この本の著者のレティシア・コロンバニさんは、1976年生まれのフランスの映画監督、脚本家で、女優でもあるとのこと。

代表的な映画作品はオドレイ・トトゥ主演の「愛してる、愛してない…」。私もこの映画はオドレイ・トトゥ(「アメリ」の主演女優)主演と言うことで話題になって、見たことがありました。フランスを舞台にした、フランスらしい映画だったと記憶しています。

でも、今回のこの小説ではフランスは舞台にはなっていない(インド、イタリア、カナダの三か国が舞台)ところがまた、面白いと思います。

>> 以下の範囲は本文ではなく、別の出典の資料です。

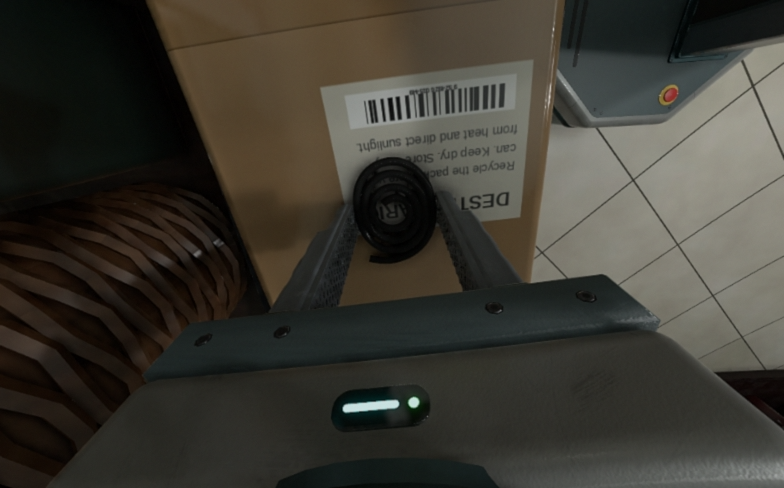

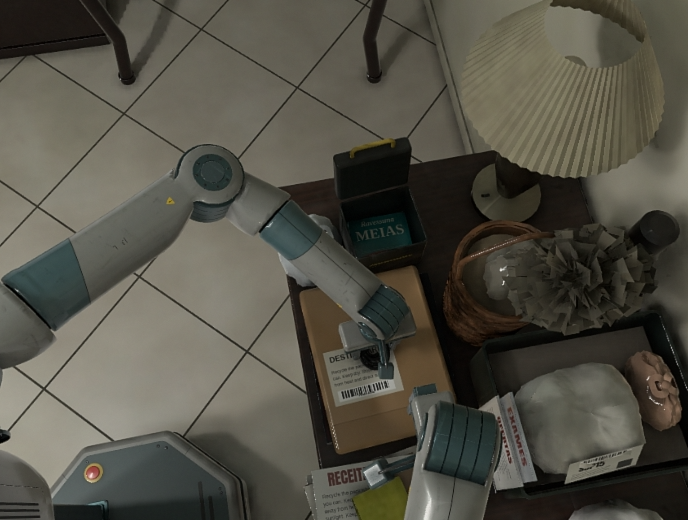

著者が映画監督というだけあってか、映画にしたら映えそうだなという情景が描かれていると感じました。実際に、映画化の話も出ているようで、映画化されたら日本でも公開されるといいな、と思います。映像でもぜひ見てみたいです。

 

2. 日本では「新井賞」を受賞

この小説は日本では「新井賞」なる賞を受賞したというのだが、この新井賞とはいったい…?私は初めて知ったので調べてみた。

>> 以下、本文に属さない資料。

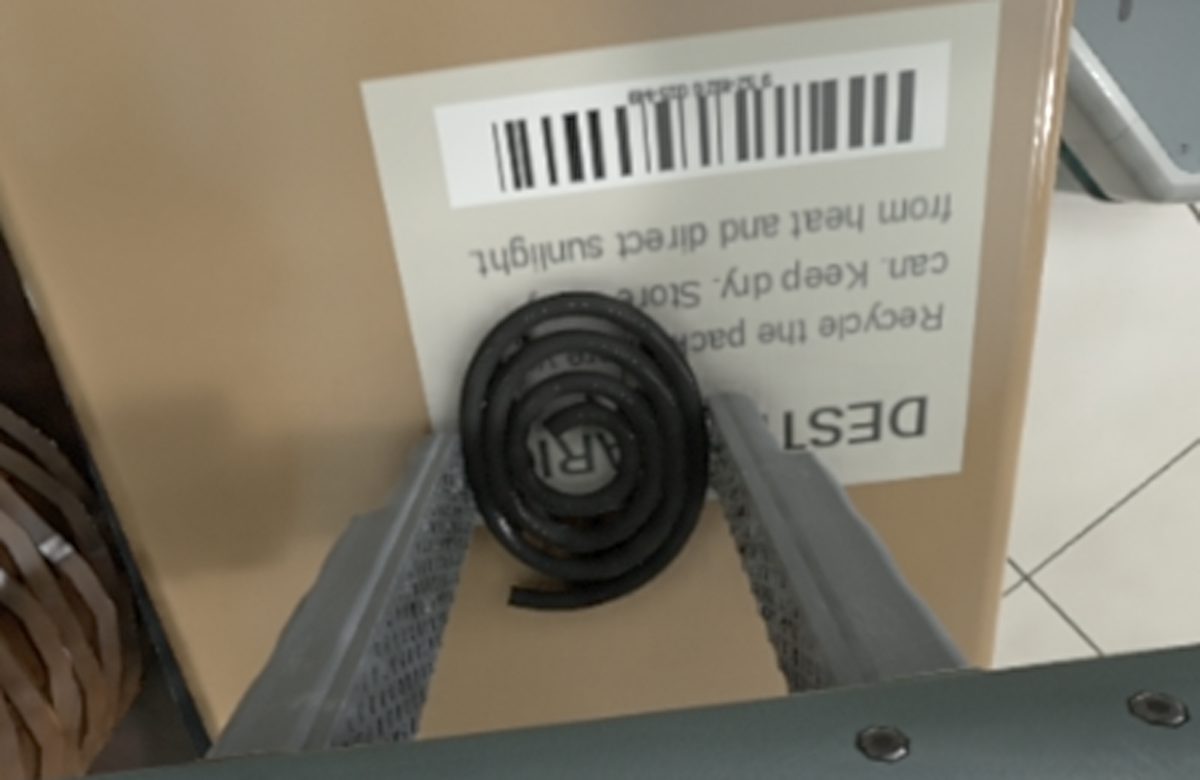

新井賞は「芥川賞・直木賞より売れる文学賞」と言われていて、なんと書店員の新井見枝香さんという方が半年で一番面白かった本をたった一人で勝手に選んでいる賞だそう!それでこれだけ話題になるなんて、すごい書店員さんだな…

新井賞は今、第11回まで発表されていて、「三つ編み」は第10回の受賞。「三つ編み」の受賞に際しての新井さんのコメントは「私は今、何にだってなれるような気がしている。」新井さんの一言評がまた味があっていいなと思う。

他の新井賞受賞作品も読んでみたくなった。ちなみに私が新井賞11作の中で読んだことがあるのは角田光代さんの「坂の途中の家」だけだった。虐待死事件の裁判員となった母親の心情を描いたこの小説も、確かに記憶に残る小説だった。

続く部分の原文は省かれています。